Monday, 15 November 2010

QUESTION, DREAM, EXPLORE AND DISCOVER!

I have had an incredible week visiting some brilliant schools and spent time with some great colleagues and some wonderful young people...


I visited some great schools: Shakespeare Primary School; Meanwood Primary School; Aberford Church of England Primary School; Ebor Gardens Primary School; Brudenell Primary School; Blackgates Primary School; and Seven Hills Primary School. Spending time with Julian Golton, Helen Sanderson, Jo Heggie, Keri Tracey, Cath Depledge, Year 5 and Year 6 at Brudenell Primary School, Elaine Kay-Devanney and Olivia, Thomas, Jack, McKenna and Mrs Wigglesworth at Seven Hills Primary School makes you realise that these are brilliant learning places led by outstanding headteachers whose energy, passion, commitment, determination and hard work is releasing the magic and potential in some great teams and some simply wonderful children. Many people fail to understand what it takes to achieve outstanding provision but the keys to brilliant are on display at these little centres of excellence: passionate leadership; great teamwork; amazing teaching and learning; determined practice; intelligent accountability; and lots and lots of hard work.

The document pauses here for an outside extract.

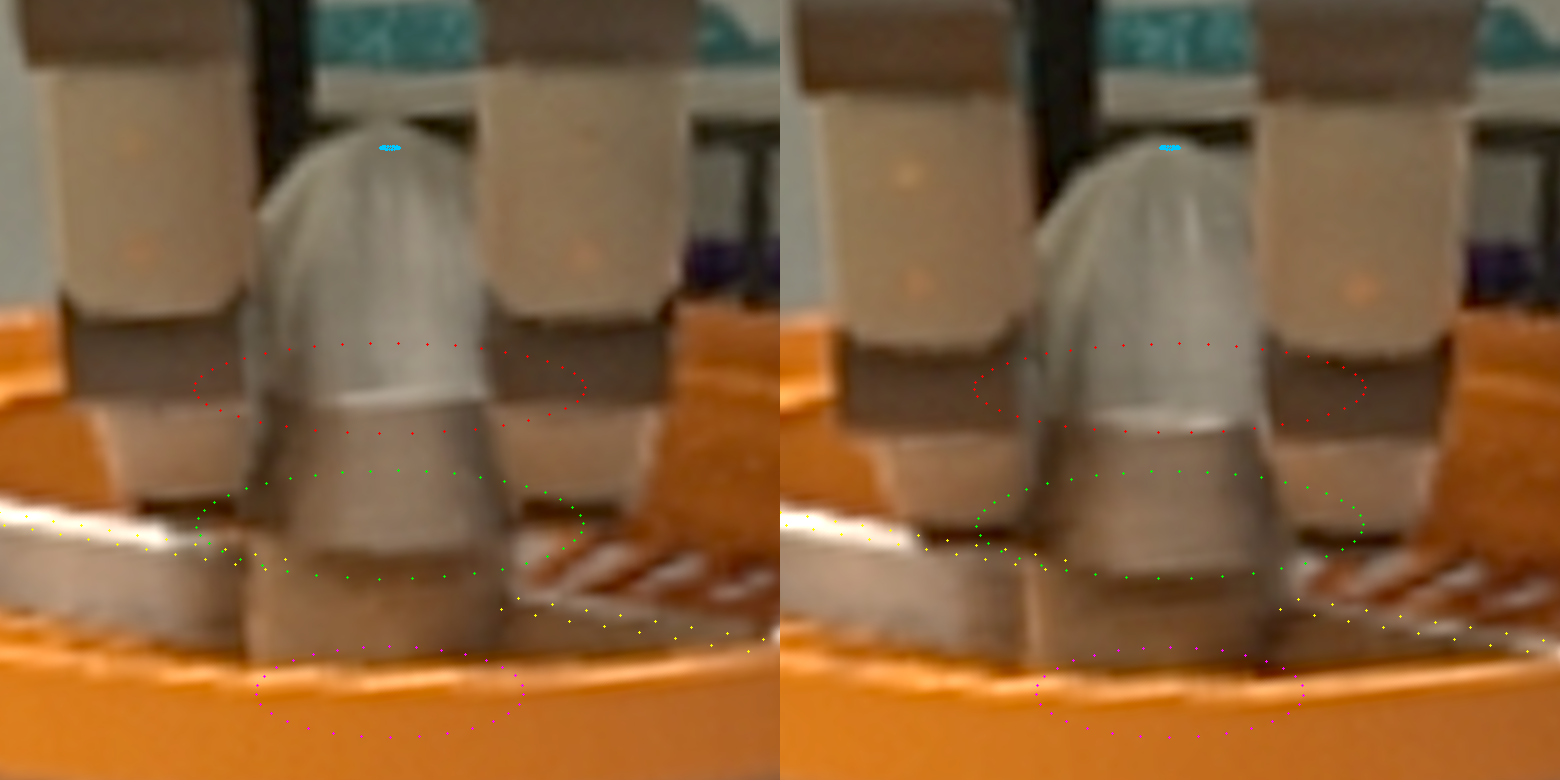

I also spent time with some extra-ordinary colleagues: breakfast with headteachers from the Aireborough and Otley families of schools; talking at the Leeds governors conference at The Village Hotel; and speaking to the new primary headteachers at their conference at Oulton Hall. Against a background of public sector budget cuts, the imminent White Paper, new Academies, free schools, milestones, floor standards and a constant stream of announcements about cuts locally, regionally and nationally, we must remain positive. Over the past ten years, we have transformed the learning landscape and achieved outcomes that no one ever believed were possible. Each group recognised that there is still much more to do to achieve brilliant outcomes consistently across all our provision, but together we have established strong, dynamic and creative foundations for the council to now build a truly child-friendly city.

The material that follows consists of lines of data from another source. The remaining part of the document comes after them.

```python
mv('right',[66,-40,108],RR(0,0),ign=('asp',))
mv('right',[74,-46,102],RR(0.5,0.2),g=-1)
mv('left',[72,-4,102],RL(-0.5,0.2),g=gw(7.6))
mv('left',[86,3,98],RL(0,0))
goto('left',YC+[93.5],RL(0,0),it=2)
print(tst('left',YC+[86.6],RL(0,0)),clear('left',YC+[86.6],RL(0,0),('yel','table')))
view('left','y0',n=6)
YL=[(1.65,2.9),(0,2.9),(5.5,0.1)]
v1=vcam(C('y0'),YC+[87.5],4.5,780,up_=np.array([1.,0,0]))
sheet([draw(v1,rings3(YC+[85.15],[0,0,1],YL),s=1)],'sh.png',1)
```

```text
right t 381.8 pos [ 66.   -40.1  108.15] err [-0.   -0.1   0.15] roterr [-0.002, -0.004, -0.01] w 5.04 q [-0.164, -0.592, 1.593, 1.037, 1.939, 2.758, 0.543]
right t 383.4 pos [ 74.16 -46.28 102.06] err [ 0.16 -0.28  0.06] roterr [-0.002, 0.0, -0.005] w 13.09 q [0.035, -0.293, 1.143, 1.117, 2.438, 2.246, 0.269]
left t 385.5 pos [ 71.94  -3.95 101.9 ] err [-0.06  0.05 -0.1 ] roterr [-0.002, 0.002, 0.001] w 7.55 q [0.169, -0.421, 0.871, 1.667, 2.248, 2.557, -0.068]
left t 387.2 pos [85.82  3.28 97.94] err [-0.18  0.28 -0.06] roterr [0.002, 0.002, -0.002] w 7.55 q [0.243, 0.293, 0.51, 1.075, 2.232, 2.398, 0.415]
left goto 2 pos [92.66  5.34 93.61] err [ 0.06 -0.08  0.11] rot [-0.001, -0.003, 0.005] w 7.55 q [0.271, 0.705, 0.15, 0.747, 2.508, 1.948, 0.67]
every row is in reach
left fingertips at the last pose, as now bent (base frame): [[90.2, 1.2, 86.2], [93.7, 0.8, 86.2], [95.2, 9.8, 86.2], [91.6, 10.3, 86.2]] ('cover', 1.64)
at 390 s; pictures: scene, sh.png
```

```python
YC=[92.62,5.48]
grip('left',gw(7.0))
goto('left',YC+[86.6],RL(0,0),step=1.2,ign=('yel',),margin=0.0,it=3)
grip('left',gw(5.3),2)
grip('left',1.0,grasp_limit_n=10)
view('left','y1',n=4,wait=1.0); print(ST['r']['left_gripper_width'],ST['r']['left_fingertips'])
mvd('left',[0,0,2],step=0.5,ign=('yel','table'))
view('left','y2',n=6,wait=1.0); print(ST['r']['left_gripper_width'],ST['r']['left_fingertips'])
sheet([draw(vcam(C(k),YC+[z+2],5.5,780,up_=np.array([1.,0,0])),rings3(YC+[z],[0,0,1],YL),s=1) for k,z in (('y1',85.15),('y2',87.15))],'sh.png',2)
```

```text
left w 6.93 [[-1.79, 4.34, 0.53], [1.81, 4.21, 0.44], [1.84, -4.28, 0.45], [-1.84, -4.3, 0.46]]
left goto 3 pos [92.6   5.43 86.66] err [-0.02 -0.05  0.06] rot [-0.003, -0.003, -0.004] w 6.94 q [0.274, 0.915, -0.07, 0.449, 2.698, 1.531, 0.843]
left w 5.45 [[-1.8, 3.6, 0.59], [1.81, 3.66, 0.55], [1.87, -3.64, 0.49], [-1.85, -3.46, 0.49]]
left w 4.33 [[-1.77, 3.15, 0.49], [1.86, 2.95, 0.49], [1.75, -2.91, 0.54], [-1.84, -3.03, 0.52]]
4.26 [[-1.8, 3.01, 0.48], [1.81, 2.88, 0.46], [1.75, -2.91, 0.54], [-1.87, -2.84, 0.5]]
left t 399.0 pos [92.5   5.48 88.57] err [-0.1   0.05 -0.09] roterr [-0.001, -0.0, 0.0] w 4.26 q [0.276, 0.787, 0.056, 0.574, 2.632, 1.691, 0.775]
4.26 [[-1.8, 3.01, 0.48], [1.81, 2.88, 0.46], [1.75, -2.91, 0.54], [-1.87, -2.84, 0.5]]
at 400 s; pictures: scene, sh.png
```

I finished the week on Friday evening at the Little London Primary School lantern festival. This is the third year that the school has organised the lantern festival where children and their families and the team at the school carry their lanterns around the streets of Little London. It was wonderful to see so many families and friends gathering together to carry their homemade and spectacular lanterns, and to share and celebrate the magic of Little London Primary School.

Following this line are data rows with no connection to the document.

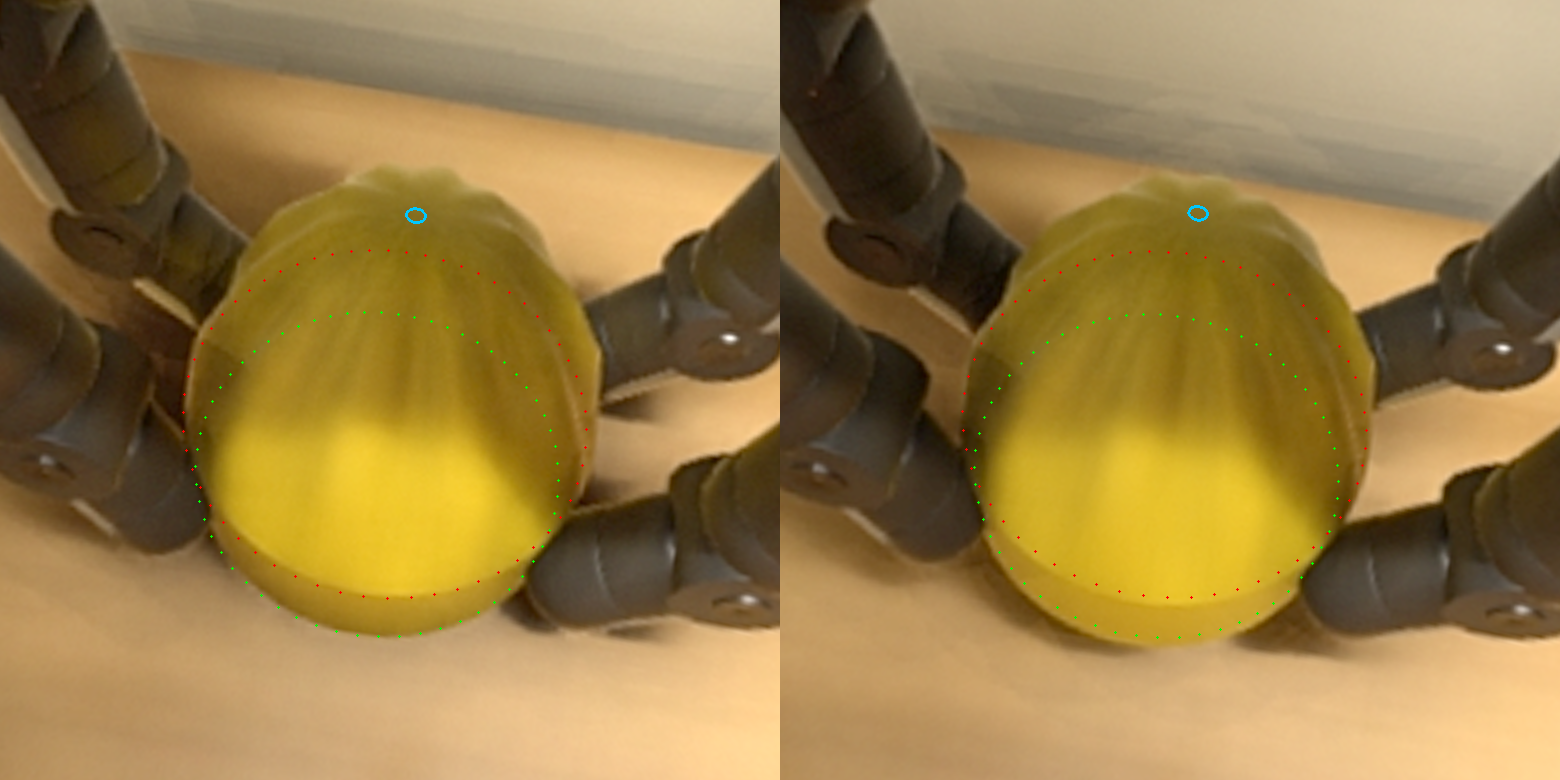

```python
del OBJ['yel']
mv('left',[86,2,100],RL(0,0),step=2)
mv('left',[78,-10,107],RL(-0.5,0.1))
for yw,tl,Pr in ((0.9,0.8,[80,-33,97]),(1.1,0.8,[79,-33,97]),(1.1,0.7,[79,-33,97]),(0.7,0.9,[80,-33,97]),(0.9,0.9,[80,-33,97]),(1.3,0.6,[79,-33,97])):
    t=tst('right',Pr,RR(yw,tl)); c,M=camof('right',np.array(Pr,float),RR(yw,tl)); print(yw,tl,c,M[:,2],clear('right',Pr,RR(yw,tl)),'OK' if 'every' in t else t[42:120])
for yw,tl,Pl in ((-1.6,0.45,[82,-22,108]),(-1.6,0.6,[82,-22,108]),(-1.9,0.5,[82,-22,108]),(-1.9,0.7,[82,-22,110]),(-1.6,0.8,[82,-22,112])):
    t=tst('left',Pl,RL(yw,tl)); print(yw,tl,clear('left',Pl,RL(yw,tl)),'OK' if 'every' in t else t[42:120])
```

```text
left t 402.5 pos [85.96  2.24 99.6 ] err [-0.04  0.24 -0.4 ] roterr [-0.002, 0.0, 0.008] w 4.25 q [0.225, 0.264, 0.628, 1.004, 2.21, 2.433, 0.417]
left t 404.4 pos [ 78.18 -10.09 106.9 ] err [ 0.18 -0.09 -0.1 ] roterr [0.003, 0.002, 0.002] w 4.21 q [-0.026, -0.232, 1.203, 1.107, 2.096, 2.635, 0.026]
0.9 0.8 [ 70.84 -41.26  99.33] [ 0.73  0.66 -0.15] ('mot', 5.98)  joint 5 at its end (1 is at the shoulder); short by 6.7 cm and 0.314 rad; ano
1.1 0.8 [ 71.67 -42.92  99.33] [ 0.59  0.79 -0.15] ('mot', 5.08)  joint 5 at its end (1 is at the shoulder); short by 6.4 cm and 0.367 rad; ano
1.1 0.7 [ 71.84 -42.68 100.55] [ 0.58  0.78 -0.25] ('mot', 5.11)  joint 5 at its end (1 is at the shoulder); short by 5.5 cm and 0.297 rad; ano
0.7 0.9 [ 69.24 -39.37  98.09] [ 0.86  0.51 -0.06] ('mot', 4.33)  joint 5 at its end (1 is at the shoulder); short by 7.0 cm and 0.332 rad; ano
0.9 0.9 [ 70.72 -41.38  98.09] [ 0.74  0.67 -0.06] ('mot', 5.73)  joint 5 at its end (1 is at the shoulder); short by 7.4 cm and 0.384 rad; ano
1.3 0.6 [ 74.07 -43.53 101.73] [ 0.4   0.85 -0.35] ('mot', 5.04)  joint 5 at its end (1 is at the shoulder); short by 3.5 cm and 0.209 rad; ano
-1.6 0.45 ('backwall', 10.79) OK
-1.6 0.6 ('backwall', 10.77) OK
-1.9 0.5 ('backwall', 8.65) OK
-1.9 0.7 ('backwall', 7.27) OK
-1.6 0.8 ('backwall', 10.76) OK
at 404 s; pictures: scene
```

It was an amazing end to another great week where I also attended the Education Guardian's 'Innovation in Education' conference in London which simply reinforced the fact that we need to continue to create world class learning hubs and centres of learning excellence where we nurture and support innovation and creativity. The key to the future is to create a culture of excellence working across a collaborative and cooperative network of brilliant learning places supported by a learning platform where we can share great ideas and enable colleagues to learn together.

We must above all continue to question, to challenge, to dream, to imagine, to experiment, to explore and to discover.